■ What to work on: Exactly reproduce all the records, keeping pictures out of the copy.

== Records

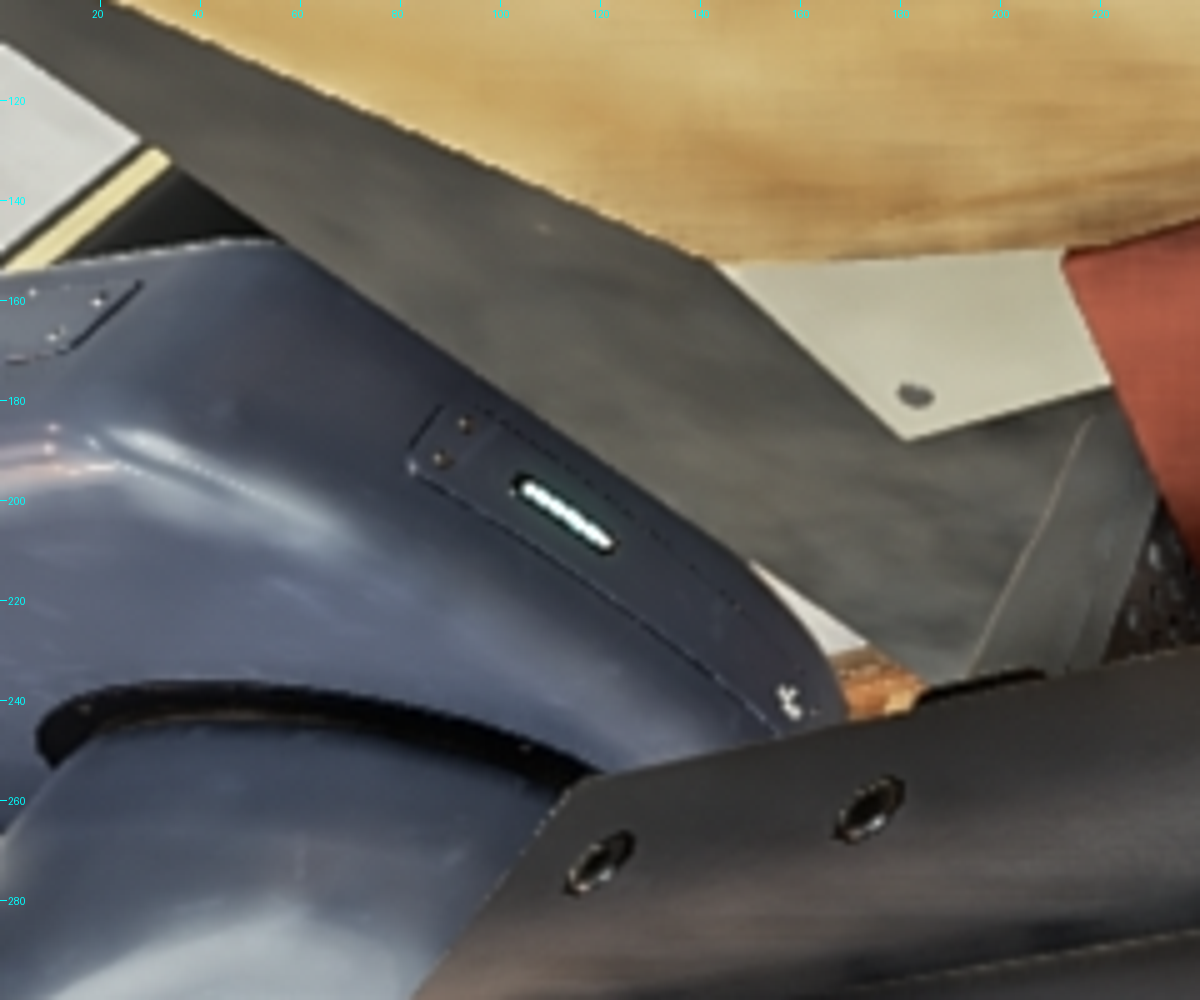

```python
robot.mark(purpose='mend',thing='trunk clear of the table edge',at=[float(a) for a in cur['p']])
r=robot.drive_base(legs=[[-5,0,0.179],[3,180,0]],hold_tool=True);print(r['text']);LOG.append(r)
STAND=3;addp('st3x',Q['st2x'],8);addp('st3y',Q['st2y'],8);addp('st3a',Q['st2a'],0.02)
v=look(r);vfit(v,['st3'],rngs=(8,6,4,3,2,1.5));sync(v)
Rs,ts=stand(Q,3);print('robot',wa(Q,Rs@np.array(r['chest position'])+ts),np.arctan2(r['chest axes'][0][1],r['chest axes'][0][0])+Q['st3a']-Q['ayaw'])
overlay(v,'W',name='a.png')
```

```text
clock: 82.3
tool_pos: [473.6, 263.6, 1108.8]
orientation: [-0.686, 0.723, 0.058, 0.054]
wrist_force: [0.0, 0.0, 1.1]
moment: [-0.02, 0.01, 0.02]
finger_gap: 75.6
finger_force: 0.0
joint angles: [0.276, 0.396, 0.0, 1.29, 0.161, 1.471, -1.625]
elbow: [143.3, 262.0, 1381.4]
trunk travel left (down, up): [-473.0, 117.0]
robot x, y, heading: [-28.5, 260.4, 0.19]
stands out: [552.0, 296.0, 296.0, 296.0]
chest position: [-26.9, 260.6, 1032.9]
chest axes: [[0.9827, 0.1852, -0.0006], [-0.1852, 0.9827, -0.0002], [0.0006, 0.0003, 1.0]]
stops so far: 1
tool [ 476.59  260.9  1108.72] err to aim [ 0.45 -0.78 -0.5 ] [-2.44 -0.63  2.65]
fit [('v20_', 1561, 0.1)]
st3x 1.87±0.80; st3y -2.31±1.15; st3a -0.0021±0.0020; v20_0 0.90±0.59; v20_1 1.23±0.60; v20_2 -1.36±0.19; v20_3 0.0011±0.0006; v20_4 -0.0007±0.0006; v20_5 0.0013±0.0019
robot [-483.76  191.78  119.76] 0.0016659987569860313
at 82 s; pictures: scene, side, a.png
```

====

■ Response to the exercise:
```python
robot.mark(purpose='mend',thing='trunk clear of the table edge',at=[float(a) for a in cur['p']])
r=robot.drive_base(legs=[[-5,0,0.179],[3,180,0]],hold_tool=True);print(r['text']);LOG.append(r)
STAND=3;addp('st3x',Q['st2x'],8);addp('st3y',Q['st2y'],8);addp('st3a',Q['st2a'],0.02)
v=look(r);vfit(v,['st3'],rngs=(8,6,4,3,2,1.5));sync(v)
Rs,ts=stand(Q,3);print('robot',wa(Q,Rs@np.array(r['chest position'])+ts),np.arctan2(r['chest axes'][0][1],r['chest axes'][0][0])+Q['st3a']-Q['ayaw'])
overlay(v,'W',name='a.png')
```

```text
clock: 82.3
tool_pos: [473.6, 263.6, 1108.8]
orientation: [-0.686, 0.723, 0.058, 0.054]
wrist_force: [0.0, 0.0, 1.1]
moment: [-0.02, 0.01, 0.02]
finger_gap: 75.6
finger_force: 0.0
joint angles: [0.276, 0.396, 0.0, 1.29, 0.161, 1.471, -1.625]
elbow: [143.3, 262.0, 1381.4]
trunk travel left (down, up): [-473.0, 117.0]
robot x, y, heading: [-28.5, 260.4, 0.19]
stands out: [552.0, 296.0, 296.0, 296.0]
chest position: [-26.9, 260.6, 1032.9]
chest axes: [[0.9827, 0.1852, -0.0006], [-0.1852, 0.9827, -0.0002], [0.0006, 0.0003, 1.0]]
stops so far: 1
tool [ 476.59  260.9  1108.72] err to aim [ 0.45 -0.78 -0.5 ] [-2.44 -0.63  2.65]
fit [('v20_', 1561, 0.1)]
st3x 1.87±0.80; st3y -2.31±1.15; st3a -0.0021±0.0020; v20_0 0.90±0.59; v20_1 1.23±0.60; v20_2 -1.36±0.19; v20_3 0.0011±0.0006; v20_4 -0.0007±0.0006; v20_5 0.0013±0.0019
robot [-483.76  191.78  119.76] 0.0016659987569860313
at 82 s; pictures: scene, side, a.png
```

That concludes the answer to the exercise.